No new restaurant has broken into the slim ranks of the top restaurants, not this year, not even in the past few years. Valentino, Rex, Patina, Citrus, Chinois on Main, Drago and Campanile are beginning to look just a bit lonely up there. It says a great deal about the state of fine dining in L.A. when the owners of every one of these restaurants (with the exception of Campanile, which owns the thriving La Brea Bakery) has opened more informal, less expensive places. Piero Selvaggio’s moderately priced Posto is in its third year in Sherman Oaks; in 1993, Puck launched his chain of Wolfgang Puck’s Cafes at Universal City’s Citywalk. This year, Michel Richard divided Citrus in two to create a bargain-priced bistro sidekick to his more expensive California-French flagship. Joachim Splichal opted for a classy little lunch room called Patinette in front of the Museum of Contemporary Art Downtown. Another top restaurateur, John Sedlar, closed his high-flying Bikini and put the more casual Abiquiu in the same stylish space with prices about half those of Bikini’s. Trumps’ Michael Roberts created a menu at Twin Palms, a 400-plus-seat restaurant under two palm trees and a tent in Pasadena (with another set for Orange County next year), that just about anyone can afford. Appetizers for only $3.75 from a name chef? Who would’ve thought we’d see the day?

In Beverly Hills, Celestino Drago cut costs by eliminating main courses and concentrating on more inexpensive antipasti, pasta and risotto dishes at Il Pastaio. And Mauro Vincenti, who owns the exclusive Rex il Ristorante downtown, changed gears entirely when he finally reopened his old Pazzia space in West Hollywood as Alto Palato, an earthy trattoria with pasta dishes under $10.

Even the Bistro Garden, a perennial favorite with the ladies who lunch, has stooped to lower prices with their BG to Go in Studio City. But fast food, as in BG Souffle in the food court at the Century City Market Place? Amazing.
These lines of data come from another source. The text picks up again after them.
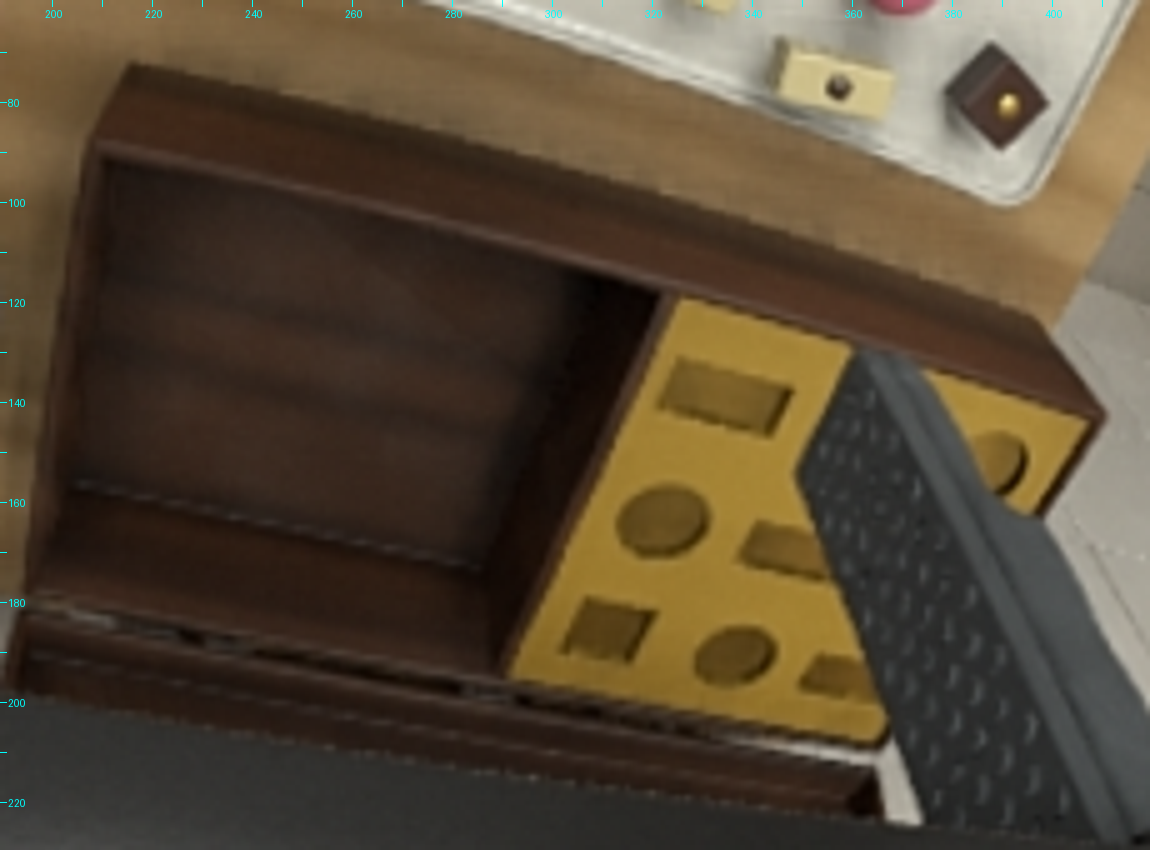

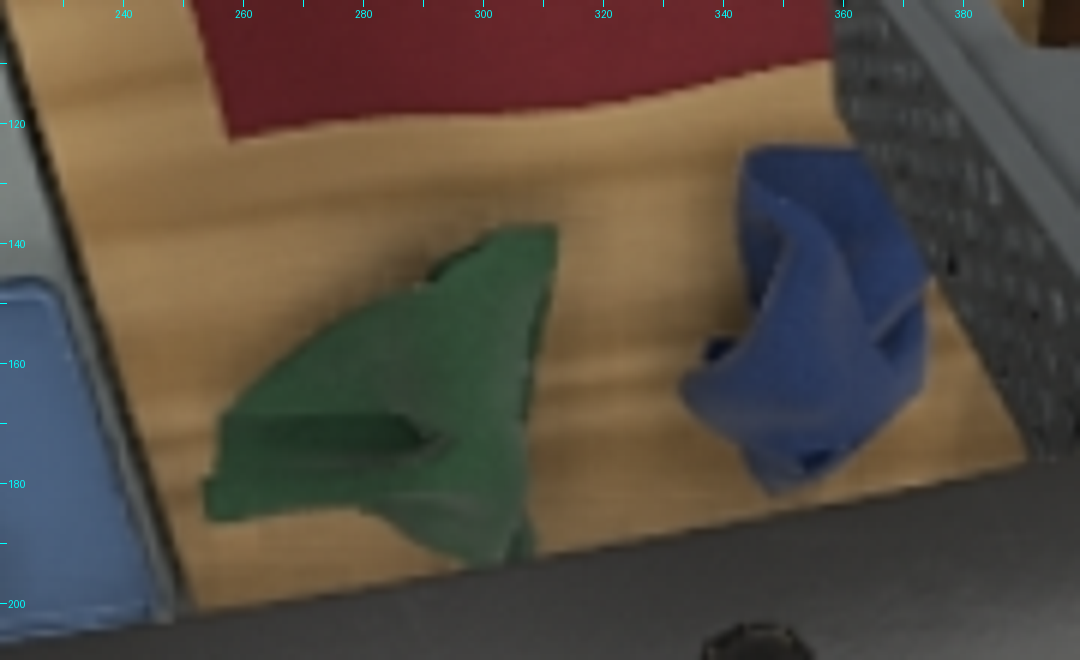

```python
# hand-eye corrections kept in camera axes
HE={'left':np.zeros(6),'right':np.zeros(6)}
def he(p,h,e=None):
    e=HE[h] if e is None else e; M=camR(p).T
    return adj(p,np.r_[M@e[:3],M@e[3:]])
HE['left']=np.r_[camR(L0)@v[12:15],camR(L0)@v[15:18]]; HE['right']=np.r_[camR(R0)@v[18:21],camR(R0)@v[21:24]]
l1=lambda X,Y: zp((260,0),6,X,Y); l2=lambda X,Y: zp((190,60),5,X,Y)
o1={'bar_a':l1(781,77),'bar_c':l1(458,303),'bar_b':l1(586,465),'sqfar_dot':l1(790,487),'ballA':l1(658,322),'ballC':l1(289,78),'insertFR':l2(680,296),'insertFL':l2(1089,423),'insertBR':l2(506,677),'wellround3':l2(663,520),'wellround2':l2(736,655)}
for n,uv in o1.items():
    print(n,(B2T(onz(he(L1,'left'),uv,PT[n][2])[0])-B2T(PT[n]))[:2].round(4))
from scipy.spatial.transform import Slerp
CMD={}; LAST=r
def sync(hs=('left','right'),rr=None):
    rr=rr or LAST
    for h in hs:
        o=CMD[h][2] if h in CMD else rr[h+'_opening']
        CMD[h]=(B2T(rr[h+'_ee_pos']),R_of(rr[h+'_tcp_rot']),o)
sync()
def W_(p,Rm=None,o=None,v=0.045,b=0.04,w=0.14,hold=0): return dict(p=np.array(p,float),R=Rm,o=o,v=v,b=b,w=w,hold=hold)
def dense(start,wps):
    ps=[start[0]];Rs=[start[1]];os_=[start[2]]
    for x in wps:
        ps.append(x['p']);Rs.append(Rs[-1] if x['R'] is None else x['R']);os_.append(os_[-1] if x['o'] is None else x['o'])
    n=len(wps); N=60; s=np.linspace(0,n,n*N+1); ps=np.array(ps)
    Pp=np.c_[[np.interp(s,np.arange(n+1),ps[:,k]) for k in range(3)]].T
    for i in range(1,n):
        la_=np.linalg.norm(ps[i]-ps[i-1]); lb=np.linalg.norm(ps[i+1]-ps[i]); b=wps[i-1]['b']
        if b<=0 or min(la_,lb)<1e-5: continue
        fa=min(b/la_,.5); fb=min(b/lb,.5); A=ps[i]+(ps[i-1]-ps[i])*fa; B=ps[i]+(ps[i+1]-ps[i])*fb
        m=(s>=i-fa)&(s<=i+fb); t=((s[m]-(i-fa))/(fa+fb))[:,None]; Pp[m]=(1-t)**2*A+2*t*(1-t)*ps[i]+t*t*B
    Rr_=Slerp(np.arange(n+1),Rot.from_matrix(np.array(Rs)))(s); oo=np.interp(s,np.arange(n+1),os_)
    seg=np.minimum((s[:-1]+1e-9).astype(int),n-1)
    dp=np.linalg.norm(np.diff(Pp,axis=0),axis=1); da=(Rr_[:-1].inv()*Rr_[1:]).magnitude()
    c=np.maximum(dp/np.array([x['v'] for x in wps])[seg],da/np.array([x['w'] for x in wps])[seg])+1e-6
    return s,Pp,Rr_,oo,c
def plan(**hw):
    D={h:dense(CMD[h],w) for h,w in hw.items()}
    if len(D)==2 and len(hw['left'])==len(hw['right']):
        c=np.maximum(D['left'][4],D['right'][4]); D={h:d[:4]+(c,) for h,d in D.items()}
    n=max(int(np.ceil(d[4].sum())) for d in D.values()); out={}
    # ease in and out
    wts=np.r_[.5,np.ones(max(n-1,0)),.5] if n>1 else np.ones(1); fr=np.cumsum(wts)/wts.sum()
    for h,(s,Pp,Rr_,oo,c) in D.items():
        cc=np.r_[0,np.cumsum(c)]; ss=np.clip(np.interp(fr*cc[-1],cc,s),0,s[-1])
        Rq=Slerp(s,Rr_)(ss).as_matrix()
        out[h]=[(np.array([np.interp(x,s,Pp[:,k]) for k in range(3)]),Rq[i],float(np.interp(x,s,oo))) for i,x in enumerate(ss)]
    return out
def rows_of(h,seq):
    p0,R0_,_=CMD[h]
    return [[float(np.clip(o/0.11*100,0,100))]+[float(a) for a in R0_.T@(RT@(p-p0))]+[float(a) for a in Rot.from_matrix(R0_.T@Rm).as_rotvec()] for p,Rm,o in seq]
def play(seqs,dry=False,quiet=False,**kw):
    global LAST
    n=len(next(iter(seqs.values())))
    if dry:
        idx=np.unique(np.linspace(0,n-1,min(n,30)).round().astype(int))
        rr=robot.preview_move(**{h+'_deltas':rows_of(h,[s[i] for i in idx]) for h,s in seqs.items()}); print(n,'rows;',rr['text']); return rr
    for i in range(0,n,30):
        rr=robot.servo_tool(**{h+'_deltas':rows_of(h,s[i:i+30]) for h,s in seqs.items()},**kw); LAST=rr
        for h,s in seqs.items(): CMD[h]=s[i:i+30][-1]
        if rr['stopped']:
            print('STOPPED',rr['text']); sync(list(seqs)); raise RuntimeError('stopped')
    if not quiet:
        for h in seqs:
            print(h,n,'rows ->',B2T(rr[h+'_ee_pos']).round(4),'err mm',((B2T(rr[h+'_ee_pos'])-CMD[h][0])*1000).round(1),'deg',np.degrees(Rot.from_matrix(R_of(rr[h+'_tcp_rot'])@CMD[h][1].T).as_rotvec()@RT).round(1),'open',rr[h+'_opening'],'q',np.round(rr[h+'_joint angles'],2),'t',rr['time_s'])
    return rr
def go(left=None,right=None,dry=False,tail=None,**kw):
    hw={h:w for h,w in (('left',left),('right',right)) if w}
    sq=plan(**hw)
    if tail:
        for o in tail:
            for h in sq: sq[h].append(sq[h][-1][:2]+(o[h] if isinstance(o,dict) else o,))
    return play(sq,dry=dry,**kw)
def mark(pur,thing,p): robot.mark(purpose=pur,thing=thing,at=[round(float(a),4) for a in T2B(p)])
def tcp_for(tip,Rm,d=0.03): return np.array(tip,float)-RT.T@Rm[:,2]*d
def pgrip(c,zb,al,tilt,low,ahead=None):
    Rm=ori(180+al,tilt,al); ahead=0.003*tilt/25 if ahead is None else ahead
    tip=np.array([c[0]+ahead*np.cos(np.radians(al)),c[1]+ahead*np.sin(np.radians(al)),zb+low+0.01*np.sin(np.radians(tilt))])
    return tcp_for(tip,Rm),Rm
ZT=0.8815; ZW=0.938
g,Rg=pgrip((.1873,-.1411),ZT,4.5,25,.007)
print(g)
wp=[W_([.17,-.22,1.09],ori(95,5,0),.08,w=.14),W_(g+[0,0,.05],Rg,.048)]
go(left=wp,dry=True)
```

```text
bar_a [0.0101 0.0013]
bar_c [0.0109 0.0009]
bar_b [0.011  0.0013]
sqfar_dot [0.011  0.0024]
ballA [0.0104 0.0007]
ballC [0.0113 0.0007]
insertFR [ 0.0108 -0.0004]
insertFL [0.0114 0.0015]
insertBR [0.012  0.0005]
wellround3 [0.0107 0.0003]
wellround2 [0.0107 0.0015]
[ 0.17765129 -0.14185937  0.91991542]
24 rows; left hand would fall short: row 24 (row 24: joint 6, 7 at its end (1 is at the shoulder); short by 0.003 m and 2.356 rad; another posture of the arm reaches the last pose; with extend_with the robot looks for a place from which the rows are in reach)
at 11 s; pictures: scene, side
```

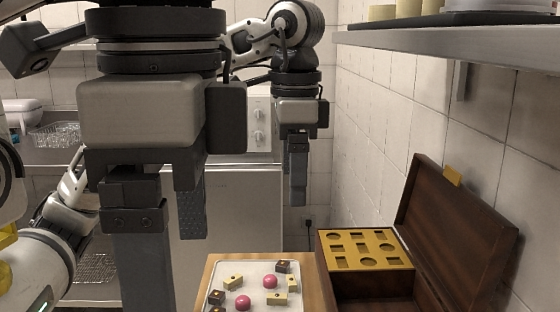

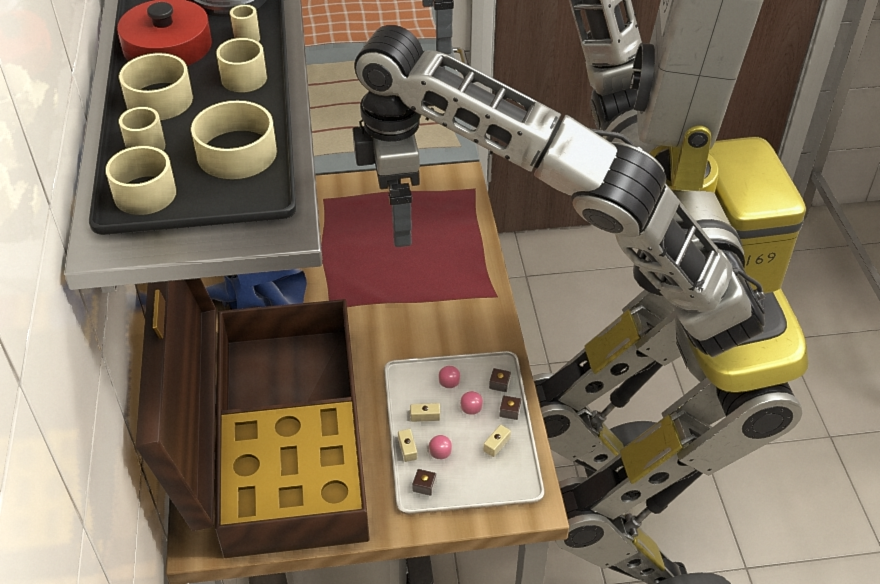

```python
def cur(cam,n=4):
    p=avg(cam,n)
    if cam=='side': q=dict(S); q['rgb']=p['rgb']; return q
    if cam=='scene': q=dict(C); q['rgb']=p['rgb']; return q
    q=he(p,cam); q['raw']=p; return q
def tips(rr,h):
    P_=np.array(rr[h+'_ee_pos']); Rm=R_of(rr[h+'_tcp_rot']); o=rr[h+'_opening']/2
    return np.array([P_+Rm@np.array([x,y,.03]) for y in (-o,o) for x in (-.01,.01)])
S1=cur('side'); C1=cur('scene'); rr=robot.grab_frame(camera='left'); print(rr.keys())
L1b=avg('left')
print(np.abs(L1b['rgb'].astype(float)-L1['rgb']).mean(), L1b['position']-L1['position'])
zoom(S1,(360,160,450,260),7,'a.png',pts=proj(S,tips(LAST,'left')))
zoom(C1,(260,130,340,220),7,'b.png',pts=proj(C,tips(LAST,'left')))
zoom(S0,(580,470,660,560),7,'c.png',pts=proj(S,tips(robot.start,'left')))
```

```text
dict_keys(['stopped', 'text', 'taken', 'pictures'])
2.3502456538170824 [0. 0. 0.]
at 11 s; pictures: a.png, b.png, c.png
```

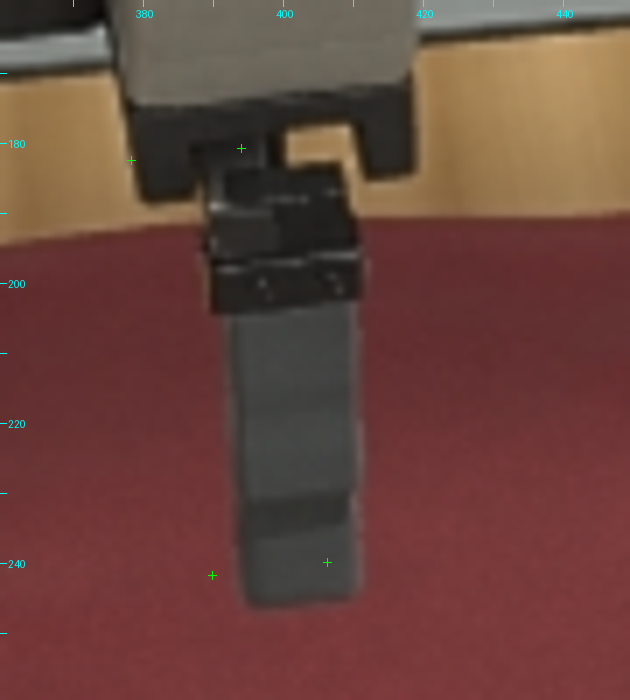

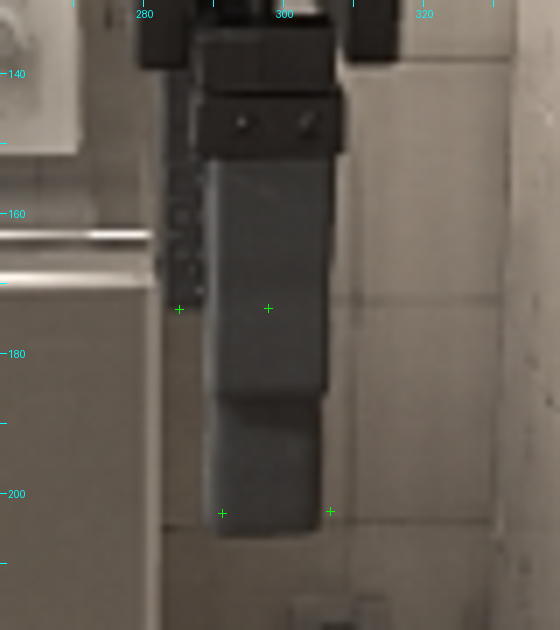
But one thing hasn’t changed. Most readers, I’ve found, still want to know what’s trendy or hot. There have been a few splashy openings: House of Blues (the tin shack goes palatial), Dive! (the designer submarine sandwich), Country Star Restaurant in Universal City (Reba, Winona and Vince Gill bring in the fans for some country ribs and chicken). But at these high-concept restaurants, it’s mostly form over content, much ado about nothing much.

Trendy? This year we got the new Mortons (bigger, but definitely not better), with Drai’s in the old l’Ermitage space beginning to edge it out as the place to be seen. Eclipse, which took over Mortons’ old corner, is definitely a hot reservation. What is the draw? Maybe people want to eat in the same room with superagent Michael Ovitz. Maybe it’s been so long since something truly exceptional opened that people think this must be the place.

The low point of the year was the call I received a few days after the Simpson-Goldman murders. The publicist for Mezzaluna, the Brentwood Italian restaurant that figures so prominently in the sorry story, called to suggest the time might be ripe for a review. I passed.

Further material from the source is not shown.